An example of a substance successfully regulated to reduce pollution is the phosphate found in laundry detergents. The Canadian Environmental Protection Act (CEPA) regulates many substances that have a deleterious effect on the environment.


Technology

Technology can be used in many cases to reduce or eliminate substances that may be harmful to the environment. Sewage treatment plants, properly operated and maintained, are a means of removing many toxic substances from wastewater and returning the treated water to a river or lake without causing harm downstream. Water treatment plants can take river or lake water and make it fit for drinking.
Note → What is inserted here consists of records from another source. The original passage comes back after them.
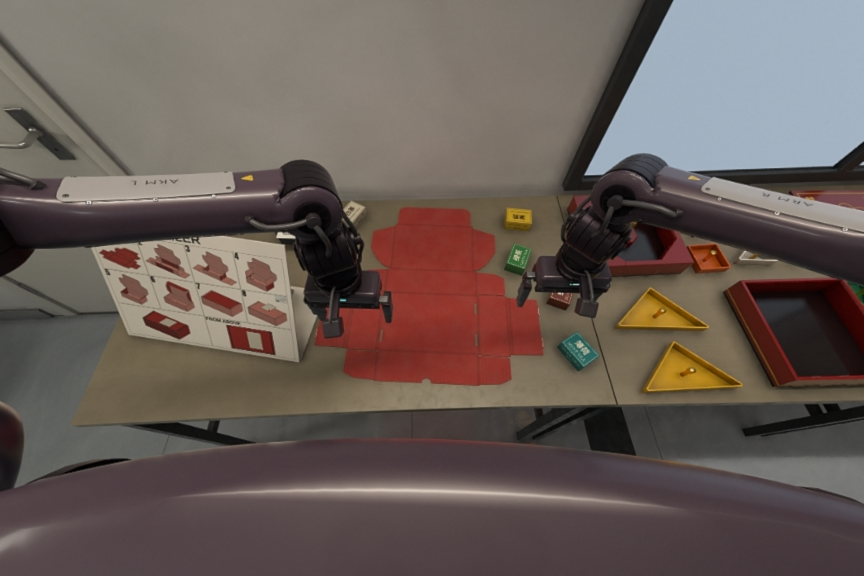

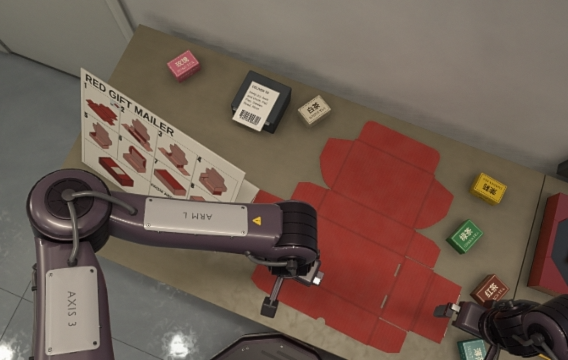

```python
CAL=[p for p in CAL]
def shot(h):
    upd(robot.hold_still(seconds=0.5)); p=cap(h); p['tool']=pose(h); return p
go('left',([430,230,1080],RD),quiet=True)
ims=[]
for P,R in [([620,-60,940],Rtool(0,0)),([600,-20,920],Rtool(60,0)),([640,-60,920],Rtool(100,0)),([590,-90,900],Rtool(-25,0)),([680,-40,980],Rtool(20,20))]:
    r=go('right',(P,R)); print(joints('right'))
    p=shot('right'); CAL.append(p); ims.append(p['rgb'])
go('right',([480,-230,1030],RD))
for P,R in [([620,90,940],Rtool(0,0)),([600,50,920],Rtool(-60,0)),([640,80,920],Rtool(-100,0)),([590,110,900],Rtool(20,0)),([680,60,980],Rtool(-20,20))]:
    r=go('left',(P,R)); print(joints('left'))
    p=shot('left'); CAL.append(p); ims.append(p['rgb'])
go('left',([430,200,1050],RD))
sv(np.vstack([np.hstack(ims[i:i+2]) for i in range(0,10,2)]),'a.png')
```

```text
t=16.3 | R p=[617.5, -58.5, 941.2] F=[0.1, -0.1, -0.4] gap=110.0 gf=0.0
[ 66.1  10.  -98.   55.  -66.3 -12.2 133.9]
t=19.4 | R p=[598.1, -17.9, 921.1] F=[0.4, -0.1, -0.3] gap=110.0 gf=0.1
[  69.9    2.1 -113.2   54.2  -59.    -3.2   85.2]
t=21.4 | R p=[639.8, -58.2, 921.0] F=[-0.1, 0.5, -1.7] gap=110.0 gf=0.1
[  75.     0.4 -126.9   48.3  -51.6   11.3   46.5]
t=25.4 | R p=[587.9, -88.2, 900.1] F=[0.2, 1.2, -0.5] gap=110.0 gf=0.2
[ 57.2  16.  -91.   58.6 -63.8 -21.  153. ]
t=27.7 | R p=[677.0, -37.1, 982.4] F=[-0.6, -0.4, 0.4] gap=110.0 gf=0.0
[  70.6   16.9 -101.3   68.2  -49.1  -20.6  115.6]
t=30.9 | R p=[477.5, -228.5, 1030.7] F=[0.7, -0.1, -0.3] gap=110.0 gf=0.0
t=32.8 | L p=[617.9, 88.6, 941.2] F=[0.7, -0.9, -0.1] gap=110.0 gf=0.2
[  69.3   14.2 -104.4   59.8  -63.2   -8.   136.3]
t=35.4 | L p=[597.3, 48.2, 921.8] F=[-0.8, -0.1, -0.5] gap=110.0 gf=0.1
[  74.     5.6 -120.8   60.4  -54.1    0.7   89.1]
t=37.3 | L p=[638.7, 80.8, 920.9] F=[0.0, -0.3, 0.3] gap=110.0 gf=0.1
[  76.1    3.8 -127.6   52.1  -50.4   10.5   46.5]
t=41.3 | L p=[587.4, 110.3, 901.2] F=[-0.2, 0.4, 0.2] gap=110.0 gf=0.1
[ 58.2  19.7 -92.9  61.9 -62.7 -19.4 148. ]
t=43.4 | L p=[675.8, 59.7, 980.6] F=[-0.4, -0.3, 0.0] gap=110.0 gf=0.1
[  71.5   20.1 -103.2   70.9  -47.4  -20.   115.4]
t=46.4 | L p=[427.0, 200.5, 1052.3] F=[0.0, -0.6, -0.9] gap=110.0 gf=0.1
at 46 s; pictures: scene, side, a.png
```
But what happens when contaminants are not removed, even by the most modern water treatment methods? They may be present only in minuscule quantities, but because they are persistent, they can build up to very harmful levels. In such cases, we can protect future generations and the ecosystem as a whole in only one way: preventing the chemicals from entering the water system.


Be a Responsible Consumer

Something all of us, as individuals, can do to protect water quality and the environment is to recycle products that are not degradable such as glass, cans and motor oil. Many municipalities in Canada have recycling programs.

Choose non-hazardous products. Most household chemical products and pesticides sold in Canada have warning labels. These labels tell whether the product is flammable, poisonous, corrosive or explosive. Proper disposal of these products is important to ensure water quality is not affected.